Design revealed for the Inuit Heritage Center,
Danish architecture firm Dorte Mandrup has won an international competition to design the Nunavut Inuit Heritage Center (NIHC) in Nunavut,
Canada, on the northern edge of the provincial capital of Iqaluit.
The Mandrup project, which is partly located underground, is guided by landscape, snow and wind movement.
The building is inspired by the “patterns formed in the snow by the prevailing winds”.
Dorte Mandrup won the competition with Record Guy Architects, LEES + Associates and Adjeleian Allen Rubeli
EXP, Pageau Morel, Altus Group, and original advisors Kirt Ejesiak and Alexander Flaherty.
According to the company, the winds, known as kalutoqaniq –
producing sculptural shapes like drifting sand – have long acted as a natural way-finding system for the Inuit.
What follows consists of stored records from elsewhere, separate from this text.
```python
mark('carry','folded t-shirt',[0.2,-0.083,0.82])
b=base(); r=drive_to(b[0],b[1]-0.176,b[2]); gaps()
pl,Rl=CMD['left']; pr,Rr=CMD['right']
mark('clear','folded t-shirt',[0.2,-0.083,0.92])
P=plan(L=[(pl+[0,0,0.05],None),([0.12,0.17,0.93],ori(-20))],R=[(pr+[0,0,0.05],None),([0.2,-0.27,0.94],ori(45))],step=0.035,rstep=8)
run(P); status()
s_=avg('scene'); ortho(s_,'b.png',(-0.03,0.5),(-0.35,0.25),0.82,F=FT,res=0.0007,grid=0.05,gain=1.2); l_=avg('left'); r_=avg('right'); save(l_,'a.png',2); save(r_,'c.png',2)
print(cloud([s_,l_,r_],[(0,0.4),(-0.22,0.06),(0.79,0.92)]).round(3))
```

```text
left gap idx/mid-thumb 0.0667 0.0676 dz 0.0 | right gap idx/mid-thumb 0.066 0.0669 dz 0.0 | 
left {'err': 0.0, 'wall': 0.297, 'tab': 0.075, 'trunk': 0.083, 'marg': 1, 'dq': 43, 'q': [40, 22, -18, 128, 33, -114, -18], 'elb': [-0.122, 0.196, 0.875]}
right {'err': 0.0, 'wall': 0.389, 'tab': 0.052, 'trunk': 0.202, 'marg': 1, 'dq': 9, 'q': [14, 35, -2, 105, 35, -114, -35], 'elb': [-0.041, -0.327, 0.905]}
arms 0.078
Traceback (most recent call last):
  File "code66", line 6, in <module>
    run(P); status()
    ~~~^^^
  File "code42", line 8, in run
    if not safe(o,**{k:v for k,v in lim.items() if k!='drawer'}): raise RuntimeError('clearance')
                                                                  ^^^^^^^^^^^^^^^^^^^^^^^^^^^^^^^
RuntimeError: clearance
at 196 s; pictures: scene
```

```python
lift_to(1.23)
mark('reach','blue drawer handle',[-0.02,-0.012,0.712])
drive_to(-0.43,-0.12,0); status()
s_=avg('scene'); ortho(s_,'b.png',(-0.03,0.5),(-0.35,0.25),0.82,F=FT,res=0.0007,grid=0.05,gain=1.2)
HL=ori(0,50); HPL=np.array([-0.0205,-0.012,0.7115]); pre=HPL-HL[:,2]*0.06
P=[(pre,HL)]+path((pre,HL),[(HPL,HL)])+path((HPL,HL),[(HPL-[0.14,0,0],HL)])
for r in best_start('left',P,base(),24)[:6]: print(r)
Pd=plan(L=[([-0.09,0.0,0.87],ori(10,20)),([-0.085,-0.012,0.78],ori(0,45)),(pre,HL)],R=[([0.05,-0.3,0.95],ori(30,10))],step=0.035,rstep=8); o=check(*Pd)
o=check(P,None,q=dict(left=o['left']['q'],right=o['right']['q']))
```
The building is carved into the rocky hillside overlooking Iqaluit and is drawn in the curves and longitudinal features of the landscape.
Design features
Set to be built on the Iqaluit landscape, the facility will have an area of 55,000 sq ft (5,110 sq m),
It will include a café, workshop area and preservation laboratory.
shop, daycare center, hostel, offices and connected to a large outdoor area,
which provide spaces for traditional practices such as carving, kayak building,
tool making, and berry picking.
Once completed, the center will promote greater awareness of Inuit culture and support cultural healing and reconciliation between Inuit and non-Inuit,
By providing a place where Inuit can reconnect with their collective past through objects,
stories, and activities.”
The Nunavut Inuit Heritage Center is an exceptional project
The Nunavut Inuit Heritage Center is an extraordinary project as working in this context
requires both extreme sensitivity and consideration of the landscape and its cultural significance.”
The community has long worked tirelessly to create a place for the Inuit to collect precious heritage
and share unique and specialized knowledge that remains essential to future generations and is in grave danger of fading away.
While a jury statement read,
“The winning proposal convinced the jury with their beautiful and poetic response to the requirements outlined in the feasibility study and during March Design Week in Iqaluit.”
The jury members felt Mandrup heard and understood the community’s perspectives regarding traditional Inuit knowledge and healing potential for NIHC.”
The reference to kalutoqaniq resonated with the jury, the prevailing wind causing hues and shapes in the snowdrifts.”
While the project will be built in Iqaluit in respect of the Canadian government’s commitment to the Nunavut Convention,
which is to be developed as an “urgent need for a regional heritage facility”.
As explained by the studio, the new center will also encourage the growth of local heritage and foster a network of cultural centers across the region.
Where the Inuit can reconnect with their heritage and find a stronger sense of identity and culture.
While the studio takes advantage of the ample land area and gives it back to the building by creating a spacious roof.
The rooftop, which blends into the landscape, provides a fresh natural outdoor gathering place with great views of the vast tundra.